A rede de supermercados St Marche entrou com um pedido de tutela judicial para renegociar dívidas de R$ 639 milhões, um processo que antecede o pedido de recuperação judicial. Segundo analistas, o problema não é exclusivo ao St Marche, mas parte de uma tendência que afeta o setor varejista e tem razões multifatoriais.
Empresas de varejo do segmento alimentar, como St Marche, Carrefour, Grupo Pão de Açúcar e Dia, tomaram crédito em 2020, quando a taxa Selic estava em 2% ao ano. Em muitos casos, têm juros do CDI somados a uma taxa adicional, totalizando, por exemplo, uma dívida com juro de 7% ao ano (2% dos juros e 5% de taxa adicional). Porém, o salto que levou a Selic de 2% em janeiro de 2021 para 13,75% em agosto de 2022 tornou as dívidas muito mais caras.
Com isso, somada à redução do poder de compra dos consumidores devido ao aumento da inflação, ao juro elevado que inibe o consumo e às margens historicamente baixas no setor varejistas, que ficam entre 2% e 6%, as dívidas estão se tornando impagáveis.

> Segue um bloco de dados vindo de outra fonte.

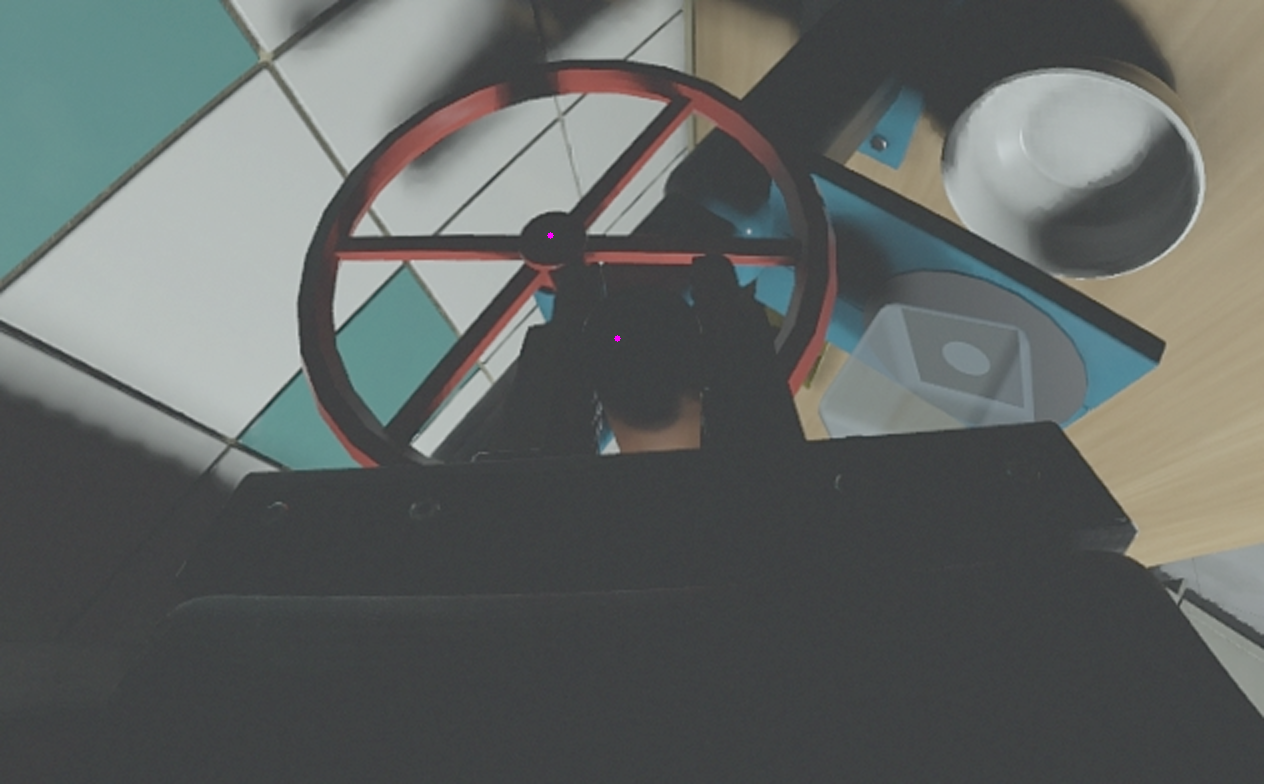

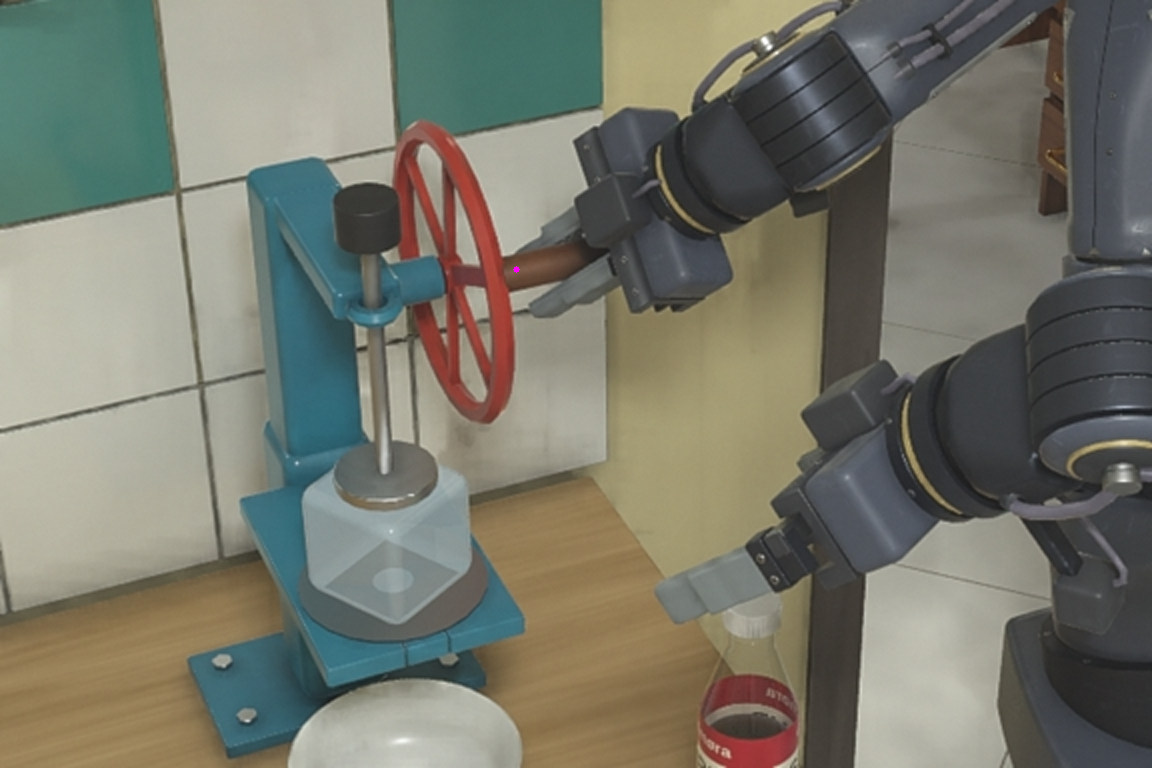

O sócio da consultoria RGF, Rodrigo Gallegos, afirma que o setor de varejo alimentar também vinha esperando resultados mais positivos, o que não se concretizou nos últimos anos. “Temos visto que o setor passa por uma redução do consumo por causa da inflação. Os clientes acabaram consumindo um pouco menos e as empresas estavam prevendo um consumo um pouco maior, o que acaba afetando o resultado direto esperado”, diz.

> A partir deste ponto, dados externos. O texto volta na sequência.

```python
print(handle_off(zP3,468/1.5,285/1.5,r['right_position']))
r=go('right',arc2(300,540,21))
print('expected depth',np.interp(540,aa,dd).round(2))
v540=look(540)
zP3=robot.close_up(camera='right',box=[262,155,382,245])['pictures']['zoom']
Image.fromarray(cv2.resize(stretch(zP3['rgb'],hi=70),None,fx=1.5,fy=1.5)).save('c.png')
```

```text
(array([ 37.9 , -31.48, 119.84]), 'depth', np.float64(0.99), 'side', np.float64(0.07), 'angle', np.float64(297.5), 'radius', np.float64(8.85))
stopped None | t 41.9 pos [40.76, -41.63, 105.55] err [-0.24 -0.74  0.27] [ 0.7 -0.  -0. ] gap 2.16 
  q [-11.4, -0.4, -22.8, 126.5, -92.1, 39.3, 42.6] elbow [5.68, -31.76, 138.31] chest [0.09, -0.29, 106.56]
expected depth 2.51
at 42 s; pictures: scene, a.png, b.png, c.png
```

Além disso, o caso do rombo bilionário na Americanas, reportado no começo de 2023, tornou o crédito para esse setor mais conservador, dado o risco que os empréstimos a essas empresas podem representar aos bancos.

O cenário que afeta o St Marche é, portanto, similar ao que levou o Dia a entrar com pedido de recuperação judicial em março de 2024, com dívida de R$ 1 bilhão. Após isso, o grupo espanhol vendeu o seu capital no País à MAM Asset Management, gestora de ativos do Banco Master, e fechou suas lojas.

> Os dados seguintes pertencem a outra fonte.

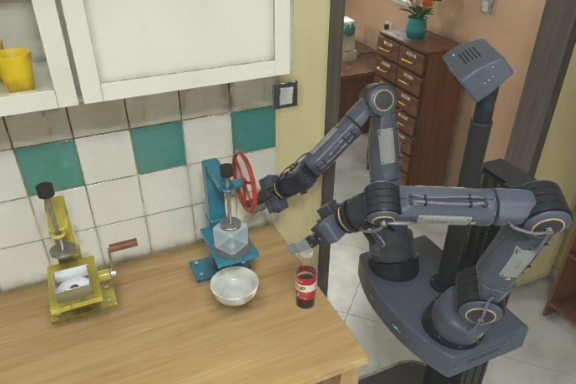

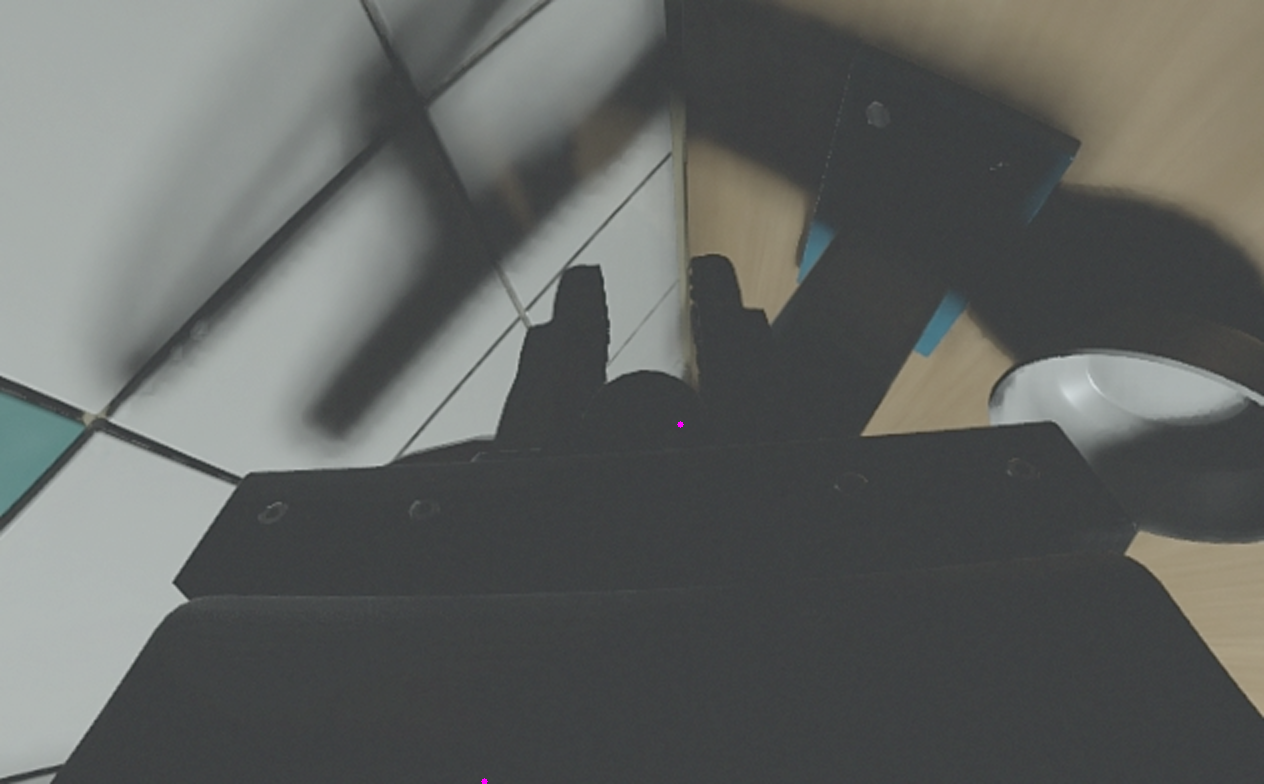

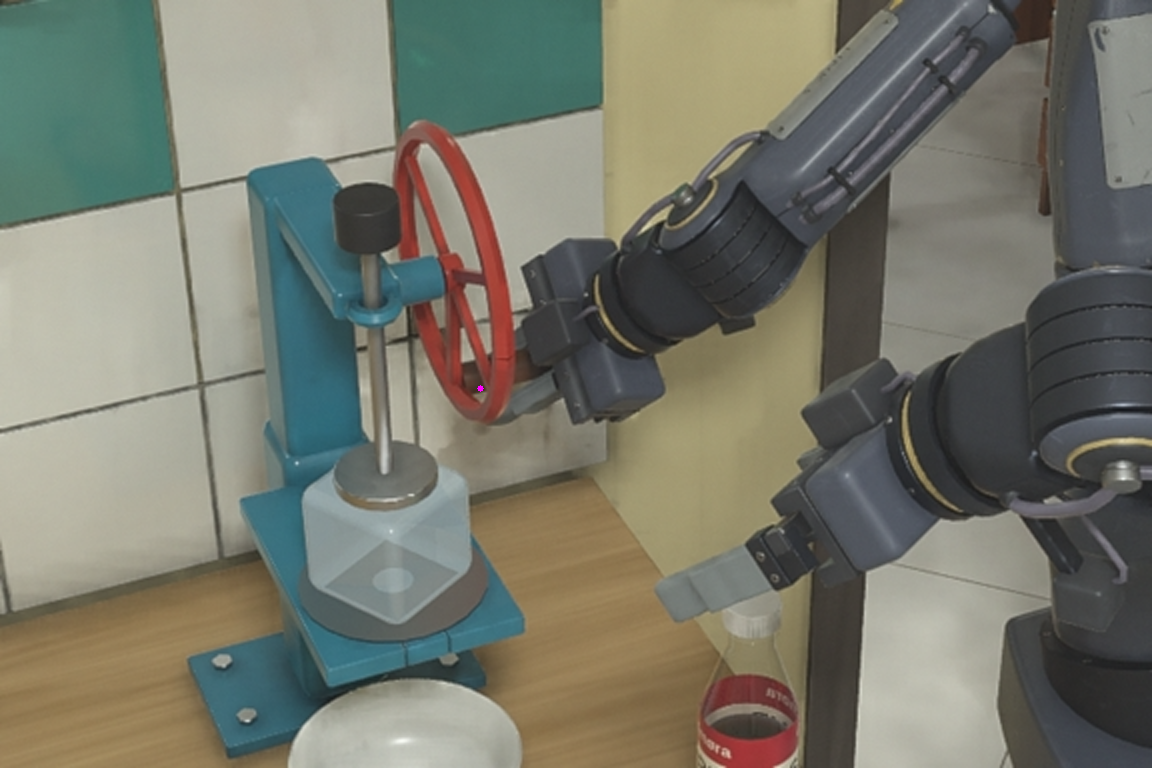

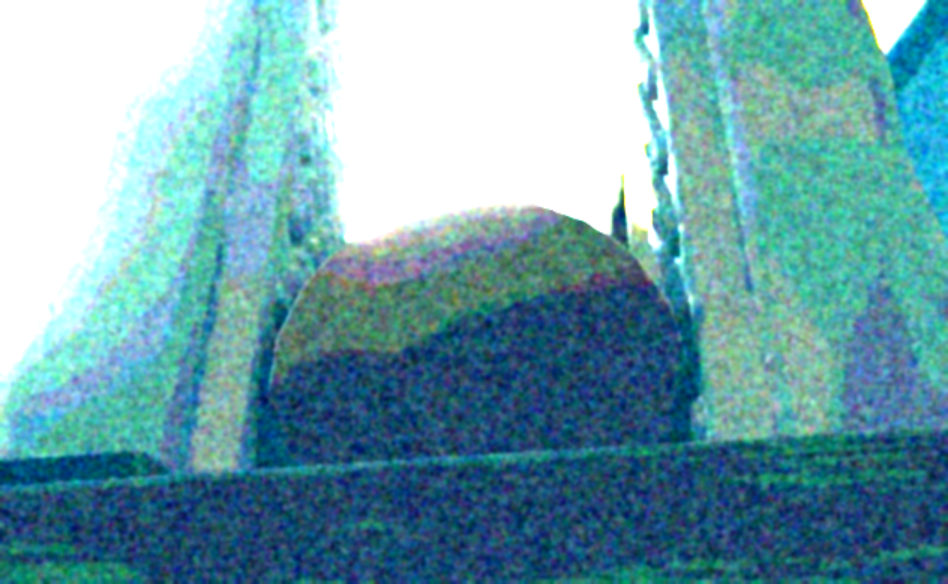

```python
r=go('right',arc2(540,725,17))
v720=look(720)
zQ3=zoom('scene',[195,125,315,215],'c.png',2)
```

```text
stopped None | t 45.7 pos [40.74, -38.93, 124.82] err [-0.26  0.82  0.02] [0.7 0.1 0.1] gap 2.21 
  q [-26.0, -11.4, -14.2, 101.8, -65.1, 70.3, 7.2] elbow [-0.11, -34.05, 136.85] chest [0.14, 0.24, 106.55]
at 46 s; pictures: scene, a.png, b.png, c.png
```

O sócio-fundador da Arm Gestão, Amin Murad, afirma que as empresas do setor de supermercados devem ter dívidas que sejam, no máximo, três vezes a margem EBITDA (lucro antes de juros, impostos, depreciação e amortização), mas não é isso que tem acontecido com algumas empresas, como a St Marche.
“Há um problema grave no varejo, porque a margem dos supermercados é muito baixa. As empresas menos eficientes têm margens de 2% e as mais eficientes têm 6%. Essa margem ela não tolera muito endividamento, porque o comprometimento é imediato”, afirma.
Murad diz ainda que algumas empresas chegam a lucrar de outra forma, dependendo menos das oscilações do consumo. “Supermercado é um negócio muito apertado. Normalmente, existe um negócio de real estate (imobiliário) por trás. Os mesmos acionistas são donos de alguns ativos e alugam para esse negócio. Então, eles têm a missão de manter o negócio bem vivo, mesmo com margem pequena e com uma boa remuneração dos ativos imobiliários”, afirma.
Em levantamento feito pela RGF para o Estadão, dados do Monitor RGF da recuperação judicial, que consideram os pedidos aceitos pela Justiça, mostram que houve aumento no número de casos relacionados ao setor de supermercados e hipermercados a partir do segundo trimestre de 2024. Nesse período, o número era de 49 e subiu para 65 no quarto trimestre do ano passado.
O diretor de operações da Gouvêa Ecosystem, Eduardo Yamashita, afirma que o varejo alimentar passa globalmente por uma fase de transformação, enfrentando o problema da inflação de preços e buscando maximizar a eficiência operacional. No País, o especialista cita que o consumo tem mudado, com mais famílias indo a atacarejos à procura de preços mais baixos e com o aumento das lojas de proximidade, como a Oxxo, que também competem com os supermercados.
Yamashita afirma ainda que, diferentemente do que ocorre com outros segmentos do varejo, como o de eletrônicos, o impacto negativo do avanço das vendas via internet por empresas como Mercado Livre e Amazon ainda representa um porcentual muito pequeno para o varejo alimentar.
“Essa pressão que a gente tem visto no mercado de varejo alimentar, ela deriva muito mais dessa pressão no orçamento familiar, da diversidade de formatos, uma mudança do hábito do consumidor e das famílias, do que o próprio crescimento do digital”, diz.